In the United States, Soros long has been a favored target of the so-called alt right and other right-wing extremists. Their online echo chambers reverberate with conspiracies about Soros, accusing him of attempting to perpetrate “white genocide” and push his own malevolent agenda. In a report published earlier this year that analyzed antisemitic speech on Twitter, ADL found that Soros figured prominently in a significant number of antisemitic tweets. One noteworthy allegation claimed that Soros was responsible for the deadly “Unite the Right” rally in August 2017 in Charlottesville, Va. Other tweets referred to his Jewish heritage in pejorative terms and claimed that he’s trying to undermine all of Western civilization.
Quite the contrary. George Soros is not trying to undermine the West at all. His Open Society, created to push back against the anti-democratic geopolitical trends that forced him to flee his native Hungary, has spent $19 billion fostering "vibrant and inclusive democracies whose governments are accountable to their people.” He is an avid defender of the liberal international order that allowed so-called “libertarians” like Musk and Murdoch to flourish.
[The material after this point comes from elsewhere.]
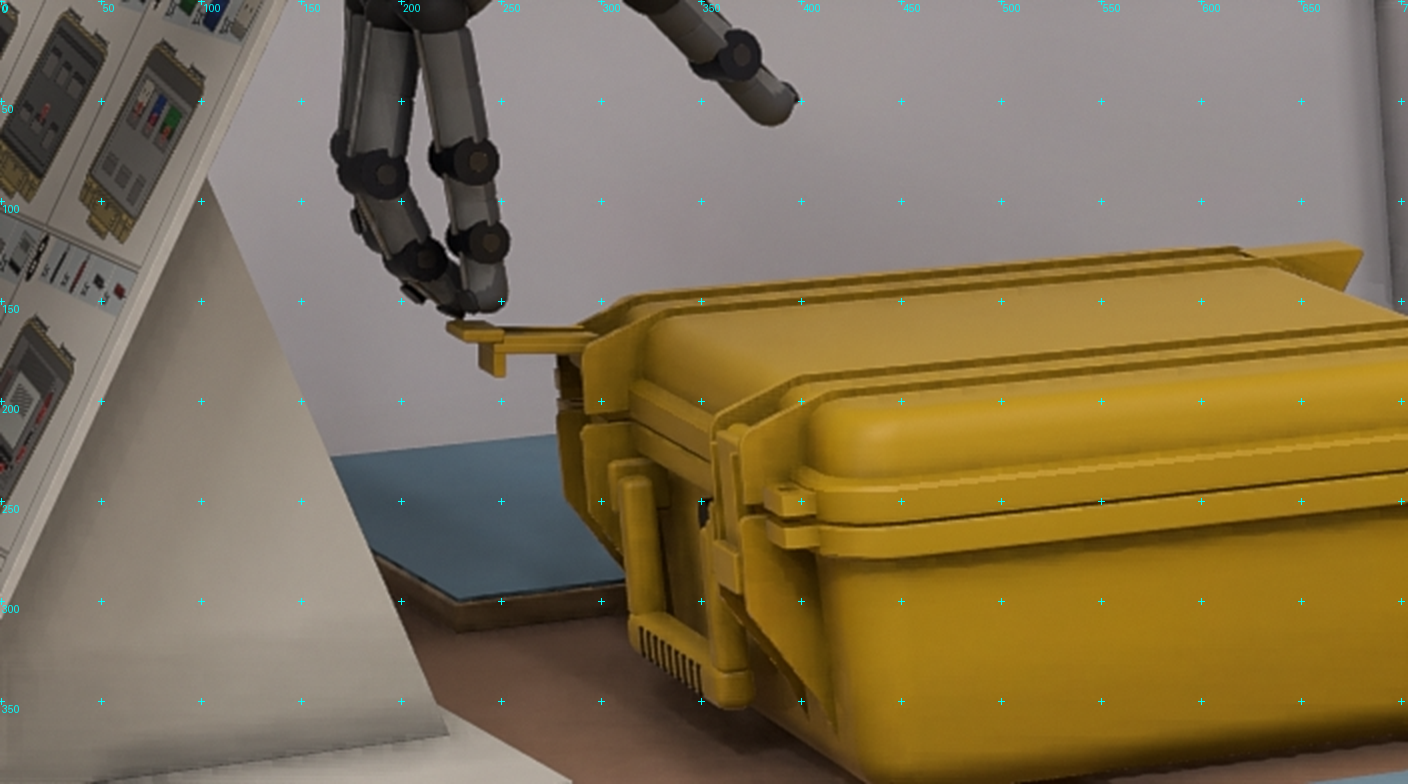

The Open Society has a robust record of supporting freedom of speech, human rights and the free flow of information around the world. They have given thousands of grants to organizations that promote freedom of expression. While Elon Musk, of late, bowed solemnly to pressure from Turkey. And Murdoch’s Fox News just settled a $787 million settlement in a false election claims case regarding the 2020 United States Presidential election. Who, ladies and gentlemen of the jury, is better defending the West’s rich ideological heritage — the Open Society, or the Musk and Murdoch media?